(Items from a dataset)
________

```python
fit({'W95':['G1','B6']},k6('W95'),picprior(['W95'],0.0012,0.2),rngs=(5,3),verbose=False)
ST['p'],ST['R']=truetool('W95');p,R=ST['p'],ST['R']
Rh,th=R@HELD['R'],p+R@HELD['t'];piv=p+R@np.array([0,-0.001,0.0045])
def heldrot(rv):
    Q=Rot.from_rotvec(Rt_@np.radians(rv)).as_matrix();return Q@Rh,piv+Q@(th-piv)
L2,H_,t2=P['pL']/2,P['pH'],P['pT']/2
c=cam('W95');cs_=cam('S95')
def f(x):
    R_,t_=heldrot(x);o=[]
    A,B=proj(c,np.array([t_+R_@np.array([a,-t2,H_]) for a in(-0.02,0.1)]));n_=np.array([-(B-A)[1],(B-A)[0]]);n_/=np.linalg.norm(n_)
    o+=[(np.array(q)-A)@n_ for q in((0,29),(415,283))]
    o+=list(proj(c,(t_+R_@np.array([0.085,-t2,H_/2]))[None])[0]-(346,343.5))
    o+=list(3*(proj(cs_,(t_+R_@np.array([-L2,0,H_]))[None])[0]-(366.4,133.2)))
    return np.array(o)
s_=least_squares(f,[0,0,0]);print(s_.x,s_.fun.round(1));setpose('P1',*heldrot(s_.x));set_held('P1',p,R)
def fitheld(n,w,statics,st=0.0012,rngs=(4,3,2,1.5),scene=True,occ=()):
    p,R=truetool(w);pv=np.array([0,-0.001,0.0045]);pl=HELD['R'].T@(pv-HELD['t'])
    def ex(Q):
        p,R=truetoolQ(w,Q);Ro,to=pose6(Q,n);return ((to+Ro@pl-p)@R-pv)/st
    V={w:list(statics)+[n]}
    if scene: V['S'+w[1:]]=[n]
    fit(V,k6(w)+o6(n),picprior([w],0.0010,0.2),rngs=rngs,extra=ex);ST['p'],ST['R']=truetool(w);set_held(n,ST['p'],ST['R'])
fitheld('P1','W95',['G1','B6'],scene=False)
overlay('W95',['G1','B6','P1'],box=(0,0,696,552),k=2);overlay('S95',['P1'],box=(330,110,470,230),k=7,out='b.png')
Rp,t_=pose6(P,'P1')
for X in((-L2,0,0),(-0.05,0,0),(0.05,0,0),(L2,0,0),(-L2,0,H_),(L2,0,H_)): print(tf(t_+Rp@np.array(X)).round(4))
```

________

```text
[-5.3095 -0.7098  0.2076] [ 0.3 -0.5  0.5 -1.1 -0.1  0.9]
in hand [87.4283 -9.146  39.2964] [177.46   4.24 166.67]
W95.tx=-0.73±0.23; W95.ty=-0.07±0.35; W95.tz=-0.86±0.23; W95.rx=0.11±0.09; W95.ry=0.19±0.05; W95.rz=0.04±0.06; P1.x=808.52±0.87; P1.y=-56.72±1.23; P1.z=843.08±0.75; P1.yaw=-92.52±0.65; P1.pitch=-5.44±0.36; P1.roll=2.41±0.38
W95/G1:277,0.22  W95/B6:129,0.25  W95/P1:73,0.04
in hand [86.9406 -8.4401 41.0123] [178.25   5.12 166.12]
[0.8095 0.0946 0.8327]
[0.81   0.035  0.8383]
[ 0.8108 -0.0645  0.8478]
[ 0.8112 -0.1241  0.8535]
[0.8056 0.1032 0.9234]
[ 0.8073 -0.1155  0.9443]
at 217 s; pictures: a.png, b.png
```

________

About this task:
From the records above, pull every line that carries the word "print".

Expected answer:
s_=least_squares(f,[0,0,0]);print(s_.x,s_.fun.round(1));setpose('P1',*heldrot(s_.x));set_held('P1',p,R)
for X in((-L2,0,0),(-0.05,0,0),(0.05,0,0),(L2,0,0),(-L2,0,H_),(L2,0,H_)): print(tf(t_+Rp@np.array(X)).round(4))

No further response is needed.